In other literary news this week, Rinkeby bokmässa, a book festival based in the Stockholm suburb Rinkeby that was held annually between 1993 and 2007, will be revived as Rinkeby Bokfestival this spring. Initiators are poet Sorin Masifi and publisher and journalist Maria Bodin. According to the organizers, it will be a diverse festival that will celebrate reading in all its various forms and include the multilingual and multicultural aspects of contemporary Swedish literature as well as stories of migration and displacement.

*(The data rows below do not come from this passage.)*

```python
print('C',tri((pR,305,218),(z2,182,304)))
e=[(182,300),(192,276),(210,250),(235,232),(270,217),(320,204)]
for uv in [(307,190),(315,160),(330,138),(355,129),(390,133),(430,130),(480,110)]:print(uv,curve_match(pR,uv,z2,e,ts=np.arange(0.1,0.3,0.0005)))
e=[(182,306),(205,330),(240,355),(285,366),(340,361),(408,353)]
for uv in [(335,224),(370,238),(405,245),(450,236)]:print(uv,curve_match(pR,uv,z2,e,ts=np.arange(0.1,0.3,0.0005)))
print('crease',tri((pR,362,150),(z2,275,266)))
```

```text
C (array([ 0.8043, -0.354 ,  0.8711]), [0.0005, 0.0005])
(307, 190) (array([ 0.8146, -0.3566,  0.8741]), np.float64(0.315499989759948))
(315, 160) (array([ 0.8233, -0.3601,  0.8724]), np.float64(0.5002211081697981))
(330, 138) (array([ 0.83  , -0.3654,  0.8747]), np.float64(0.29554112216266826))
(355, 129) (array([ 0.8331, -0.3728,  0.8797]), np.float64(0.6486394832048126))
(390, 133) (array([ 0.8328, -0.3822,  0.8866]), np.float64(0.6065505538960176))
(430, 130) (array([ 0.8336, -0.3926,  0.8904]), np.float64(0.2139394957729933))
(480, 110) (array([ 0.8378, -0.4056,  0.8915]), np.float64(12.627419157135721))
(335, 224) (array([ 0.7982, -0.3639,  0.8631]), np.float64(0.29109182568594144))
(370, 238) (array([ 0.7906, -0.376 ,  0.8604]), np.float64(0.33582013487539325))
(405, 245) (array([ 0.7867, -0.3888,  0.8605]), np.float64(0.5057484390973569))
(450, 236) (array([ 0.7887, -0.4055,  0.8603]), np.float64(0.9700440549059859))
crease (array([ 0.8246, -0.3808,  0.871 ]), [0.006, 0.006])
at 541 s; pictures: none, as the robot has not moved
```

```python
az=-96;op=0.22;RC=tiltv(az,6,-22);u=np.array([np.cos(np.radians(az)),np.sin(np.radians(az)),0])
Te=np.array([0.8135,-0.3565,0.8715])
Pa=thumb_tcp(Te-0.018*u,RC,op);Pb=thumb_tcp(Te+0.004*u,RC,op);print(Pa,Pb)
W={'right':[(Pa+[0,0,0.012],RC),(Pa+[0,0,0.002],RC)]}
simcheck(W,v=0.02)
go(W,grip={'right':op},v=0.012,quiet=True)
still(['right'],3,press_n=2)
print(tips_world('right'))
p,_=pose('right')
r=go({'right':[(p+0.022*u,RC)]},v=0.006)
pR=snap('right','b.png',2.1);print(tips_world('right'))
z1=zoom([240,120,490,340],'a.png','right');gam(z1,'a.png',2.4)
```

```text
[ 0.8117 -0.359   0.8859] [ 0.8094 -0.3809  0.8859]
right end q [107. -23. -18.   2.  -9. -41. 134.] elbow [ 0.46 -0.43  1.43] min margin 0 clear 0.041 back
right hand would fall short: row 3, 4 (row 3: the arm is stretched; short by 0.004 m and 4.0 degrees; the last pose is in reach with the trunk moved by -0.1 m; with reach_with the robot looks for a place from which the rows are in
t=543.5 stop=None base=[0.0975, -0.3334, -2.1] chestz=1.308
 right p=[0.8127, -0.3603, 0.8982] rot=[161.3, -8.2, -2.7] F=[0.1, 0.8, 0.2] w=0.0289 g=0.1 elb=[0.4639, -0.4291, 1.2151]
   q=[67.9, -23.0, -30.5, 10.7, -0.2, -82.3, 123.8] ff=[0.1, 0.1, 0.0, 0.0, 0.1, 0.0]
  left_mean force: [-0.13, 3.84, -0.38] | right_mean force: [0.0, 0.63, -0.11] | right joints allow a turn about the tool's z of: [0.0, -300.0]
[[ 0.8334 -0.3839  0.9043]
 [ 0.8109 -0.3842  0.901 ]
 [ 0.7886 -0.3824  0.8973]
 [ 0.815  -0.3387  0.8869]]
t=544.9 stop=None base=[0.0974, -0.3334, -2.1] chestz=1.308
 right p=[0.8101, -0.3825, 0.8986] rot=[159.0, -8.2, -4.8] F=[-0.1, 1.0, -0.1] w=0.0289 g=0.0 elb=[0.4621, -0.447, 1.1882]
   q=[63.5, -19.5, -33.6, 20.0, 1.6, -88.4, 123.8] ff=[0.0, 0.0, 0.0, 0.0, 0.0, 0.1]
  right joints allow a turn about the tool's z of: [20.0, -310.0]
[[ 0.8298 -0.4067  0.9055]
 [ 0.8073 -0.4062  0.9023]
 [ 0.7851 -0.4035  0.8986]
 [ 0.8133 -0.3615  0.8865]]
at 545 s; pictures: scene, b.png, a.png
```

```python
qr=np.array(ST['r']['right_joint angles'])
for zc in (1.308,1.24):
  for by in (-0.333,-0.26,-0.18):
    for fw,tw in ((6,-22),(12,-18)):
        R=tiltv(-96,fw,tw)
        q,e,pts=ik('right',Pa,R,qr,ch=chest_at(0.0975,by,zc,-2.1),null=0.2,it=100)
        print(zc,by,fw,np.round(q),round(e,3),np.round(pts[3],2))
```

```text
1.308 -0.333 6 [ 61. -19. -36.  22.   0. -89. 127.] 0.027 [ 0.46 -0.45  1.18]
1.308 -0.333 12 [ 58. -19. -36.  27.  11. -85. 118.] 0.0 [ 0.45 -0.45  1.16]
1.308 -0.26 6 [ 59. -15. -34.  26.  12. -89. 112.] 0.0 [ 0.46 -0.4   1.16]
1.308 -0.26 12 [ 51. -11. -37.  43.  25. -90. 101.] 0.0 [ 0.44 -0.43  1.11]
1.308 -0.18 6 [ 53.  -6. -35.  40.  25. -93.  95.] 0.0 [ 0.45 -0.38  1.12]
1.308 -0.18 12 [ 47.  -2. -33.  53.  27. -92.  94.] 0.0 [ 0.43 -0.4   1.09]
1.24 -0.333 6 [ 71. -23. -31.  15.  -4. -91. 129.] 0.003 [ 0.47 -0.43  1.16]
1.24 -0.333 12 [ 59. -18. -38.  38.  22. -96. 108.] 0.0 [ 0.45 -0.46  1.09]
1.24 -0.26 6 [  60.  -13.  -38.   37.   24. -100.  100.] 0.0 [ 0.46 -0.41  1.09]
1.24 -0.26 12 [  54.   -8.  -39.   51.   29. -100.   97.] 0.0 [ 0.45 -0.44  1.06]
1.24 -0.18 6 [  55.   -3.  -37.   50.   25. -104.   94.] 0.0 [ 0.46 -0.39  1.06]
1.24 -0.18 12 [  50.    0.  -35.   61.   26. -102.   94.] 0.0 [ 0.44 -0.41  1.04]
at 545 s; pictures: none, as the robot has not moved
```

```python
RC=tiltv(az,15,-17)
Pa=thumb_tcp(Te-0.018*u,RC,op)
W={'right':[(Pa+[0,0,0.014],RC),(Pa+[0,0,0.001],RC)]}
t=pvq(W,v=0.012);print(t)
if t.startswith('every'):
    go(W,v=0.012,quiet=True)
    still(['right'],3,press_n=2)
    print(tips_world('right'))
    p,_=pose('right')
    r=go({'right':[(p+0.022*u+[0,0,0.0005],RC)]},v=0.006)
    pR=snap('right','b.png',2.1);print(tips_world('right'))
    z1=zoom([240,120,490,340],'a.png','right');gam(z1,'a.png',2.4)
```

Wambua Muindi, Editor-at-Large for Kenya, reporting from Nairobi

For the the literary community in Kenya, and East Africa at large, this year is off to a sombre start. Aged 94, Yusuf Dawood ironically breathed his last as the year opened. A storyteller of great wit and intellect, with Pakistan roots, educated across continents and with an illustrate practice as a surgeon, Dawood—in the words of Tom Odhiambo, a teacher of literature at the University of Nairobi—“demystified medicine.” That he was a literary icon is demonstrated by the depth and range of his body of work. From a number of novels, which would be superfluous to mention, to literary journalism via his long-running Sunday Nation column Surgeon’s Diary, he offered his wealth of experience in the medical field to daily readers.

On January 25, 2022, the Safal-Cornell Kiswahili Prize winners were announced in a ceremony in Dar es Salaam, Tanzania. Isaac Ndolo came in second for Wimbo wa Hatima and was the only Kenyan to win one of this year’s prizes; this is a time in which much of literary production seems to be dominated by English. Ndolo’s Wimbo wa Hatima was originally written in Swahili, and has been brought into the Kenyan literary scene with the help and support of publishing house Mkuki na Nyota. This achievement means that literary production in Swahili is getting some attention, and the possibility of a translation means potential access to such writing in other languages.